お説教されています……②
一体どれほどの時間が経ったのだろう。いや、そんなに経ってないけど、この沈黙の時間が私には永遠に感じれる。
「あの、本当にごめんなさい!」
ここは先手必勝! とか考えておらず、ただただこんなことになったのは私のせいなのだと、心の底から出た言葉だ。
「マードリア」
「はい」
「私ってそんなに怖いかしら?」
「いえ、別に怖くはないです」
「なら、どうしてそんなに私に怒られるのが嫌なのかしら? まあ、怒られるのはみんな嫌でしょうけど」
だって、なんだか妹に怒られてるみたいなんだもん! 姉しかいなかったけど。
「あの、その」
何か、何か良い言葉を! 嘘は言っていない言葉を!
「……アイリーン様が私のことを思って怒ってくれていることはわかるんです。ですから、その度に申し訳なさと惨めさでいっぱいになるのです。怒られるようなことをする私が悪いんですけど。そういうわけで、アイリーン様に怒られるというより、みんなに迷惑をかけたということが嫌なのです」
この言葉が吉と出るか凶と出るかはアイリーン様次第。
「はあ、まぁ、普段はともかく、今回はボクにも非があるからね。リリーたちの部屋まで送ったのに、リリーにマードリアを送るよう言わなかったから」
思わぬところから助け船がでてきた。
「そ、それでしたら私にも非があります。私が、リリーさんのことを話してしまいましたから。リリーさん、ごめんなさい」
「い、いえ、元はといえば私が悪いのです。私の勝手な一時的な感情のせいなので」
なんか、いつのまにかみんなの反省大会的なのになってる。別に、道に迷ったのは私のせいであってみんなのせいじゃないのに……。
「いや〜マードリアは愛されてるね」
チコは私の肩に手を置くと、にっこりと笑った。
「みんながみんな、マードリアの今の状況に関係しているならあたしもそうだよ。
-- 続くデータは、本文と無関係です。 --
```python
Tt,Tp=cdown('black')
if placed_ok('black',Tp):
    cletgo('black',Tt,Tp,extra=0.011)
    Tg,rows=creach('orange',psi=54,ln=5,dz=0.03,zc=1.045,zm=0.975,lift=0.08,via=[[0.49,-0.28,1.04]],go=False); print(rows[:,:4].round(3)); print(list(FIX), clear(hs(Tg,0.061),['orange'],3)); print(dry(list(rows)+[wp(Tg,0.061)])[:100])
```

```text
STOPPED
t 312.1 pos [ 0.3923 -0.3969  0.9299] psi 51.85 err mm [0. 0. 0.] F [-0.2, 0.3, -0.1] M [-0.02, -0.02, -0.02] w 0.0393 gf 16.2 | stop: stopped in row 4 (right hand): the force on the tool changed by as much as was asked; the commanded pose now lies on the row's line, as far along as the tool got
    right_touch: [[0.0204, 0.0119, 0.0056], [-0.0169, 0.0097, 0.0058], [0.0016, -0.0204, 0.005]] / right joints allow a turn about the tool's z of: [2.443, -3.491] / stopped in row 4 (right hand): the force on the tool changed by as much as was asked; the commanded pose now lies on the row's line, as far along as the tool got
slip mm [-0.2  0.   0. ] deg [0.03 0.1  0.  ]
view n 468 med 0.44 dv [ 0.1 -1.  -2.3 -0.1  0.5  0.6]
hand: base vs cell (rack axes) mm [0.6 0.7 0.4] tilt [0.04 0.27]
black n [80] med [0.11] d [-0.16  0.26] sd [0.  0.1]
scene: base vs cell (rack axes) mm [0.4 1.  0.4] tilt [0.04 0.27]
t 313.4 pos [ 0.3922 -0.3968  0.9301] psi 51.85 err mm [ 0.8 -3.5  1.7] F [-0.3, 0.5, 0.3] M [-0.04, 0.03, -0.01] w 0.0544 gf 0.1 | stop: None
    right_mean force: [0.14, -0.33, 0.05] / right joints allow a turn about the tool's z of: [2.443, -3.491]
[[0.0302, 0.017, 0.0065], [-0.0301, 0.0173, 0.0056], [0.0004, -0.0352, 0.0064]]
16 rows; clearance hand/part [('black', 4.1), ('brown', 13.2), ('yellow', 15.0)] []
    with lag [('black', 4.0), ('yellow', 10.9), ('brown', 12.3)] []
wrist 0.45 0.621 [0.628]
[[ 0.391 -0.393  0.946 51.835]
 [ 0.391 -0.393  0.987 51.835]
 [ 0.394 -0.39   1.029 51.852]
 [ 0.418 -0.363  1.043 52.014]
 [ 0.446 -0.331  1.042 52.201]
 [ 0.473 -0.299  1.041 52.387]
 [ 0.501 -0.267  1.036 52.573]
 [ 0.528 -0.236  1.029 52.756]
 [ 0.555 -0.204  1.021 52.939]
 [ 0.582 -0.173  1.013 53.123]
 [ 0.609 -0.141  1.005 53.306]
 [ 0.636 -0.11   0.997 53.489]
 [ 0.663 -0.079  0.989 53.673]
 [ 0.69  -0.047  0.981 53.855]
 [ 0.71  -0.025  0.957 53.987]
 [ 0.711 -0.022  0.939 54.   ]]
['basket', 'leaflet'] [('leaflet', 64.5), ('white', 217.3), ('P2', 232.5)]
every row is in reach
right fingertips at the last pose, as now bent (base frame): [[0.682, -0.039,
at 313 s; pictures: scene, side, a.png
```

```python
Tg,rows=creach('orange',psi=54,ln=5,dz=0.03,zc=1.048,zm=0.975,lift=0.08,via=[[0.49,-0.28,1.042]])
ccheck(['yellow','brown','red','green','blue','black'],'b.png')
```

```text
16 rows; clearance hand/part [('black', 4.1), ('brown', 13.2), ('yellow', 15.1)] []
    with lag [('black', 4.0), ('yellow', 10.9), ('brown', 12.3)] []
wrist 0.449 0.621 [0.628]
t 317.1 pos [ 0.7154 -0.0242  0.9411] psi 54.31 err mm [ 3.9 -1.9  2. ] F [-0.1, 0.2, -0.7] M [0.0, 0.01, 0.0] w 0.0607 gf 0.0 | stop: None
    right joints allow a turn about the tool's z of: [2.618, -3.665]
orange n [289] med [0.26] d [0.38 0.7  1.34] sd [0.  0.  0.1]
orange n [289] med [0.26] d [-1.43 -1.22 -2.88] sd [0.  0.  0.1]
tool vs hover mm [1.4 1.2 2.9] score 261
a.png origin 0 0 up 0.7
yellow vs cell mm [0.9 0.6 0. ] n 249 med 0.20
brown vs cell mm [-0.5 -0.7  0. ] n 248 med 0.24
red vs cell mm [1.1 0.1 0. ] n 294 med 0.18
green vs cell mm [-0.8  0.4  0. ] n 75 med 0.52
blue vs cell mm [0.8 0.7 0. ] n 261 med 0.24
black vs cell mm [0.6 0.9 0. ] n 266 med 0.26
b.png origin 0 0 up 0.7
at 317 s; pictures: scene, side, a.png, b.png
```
あたしが合格をもらえた時、丁度クレア様が近くにいた時だから」
「いや、それは関係ないと思うけど」
「そう? じゃああたしが、クレア様に目をつけられるほど素晴らしい魔法を発動させたからってことで」
チコはアイリーン様の方を見る。
「……そうね、私も彼女を挑発するようなことを言ってしまったのだから、私にも非はあるわ」
「みんな、この件には少なからず関わっているんだよ。でも、根本はマードリアだけどね。これからはもっと気をつけて。それに、マードリアになんて迷惑かけられっぱなしだから、今さら気にする必要ないよ。ね、みんな」
チコの言葉にみんなが頷いた。なんだろう、嬉しくない。
「みんな、ありがとう。でも、これからはあんまり迷惑かけないように頑張ります」
頭にほんの少し柔らかく硬いものが置かれた。
「うん、頑張れ」
ガーラの表情や声の柔らかさで、本当にゆうちゃんが転生してきたんだと実感させられて、どこか欠けていた私の寂しさのピースがぴったり当てはまった気がした。
「はいはーい、てことでこの話は終わり。次! マードリアはなんで男子寮の生徒に頼んだの?」
「地図もらってたから、それ渡せば女子寮でも案内できると思ったの。それに友人だし。本当はお兄様に頼もうと思ったんだけど、ビケット王子様と外出していたみたいで」
「いや、それでも異性に頼むって……。さすがはマードリア」
「マードリア、あなたは方向音痴だけでなく、人との距離感もちゃんと考えなさい」
「マードリア様、コーリー王子様に額を触れられても何一つ動揺しませんでしたからね」
「え、聞いてないです! マードリア様、くれぐれもお気をつけください」
ええ〜、みんななんでそんな怖い顔してるの……。
「マードリア、一つだけいいこと教えてあげる。マードリアは友人と思っていても、相手は違うこともあるから気をつけなよ」
それって、相手は友人とすら思ってくれてないってことかな? そっか、そしたら友人面されるのは嫌だよね。そうだよね。
「あ、これ全然理解してないや。レン、マードリアのペアとしてよろしく」
「は、はい!」
なんか、早速レンちゃんに頼ることになってしまった気がする。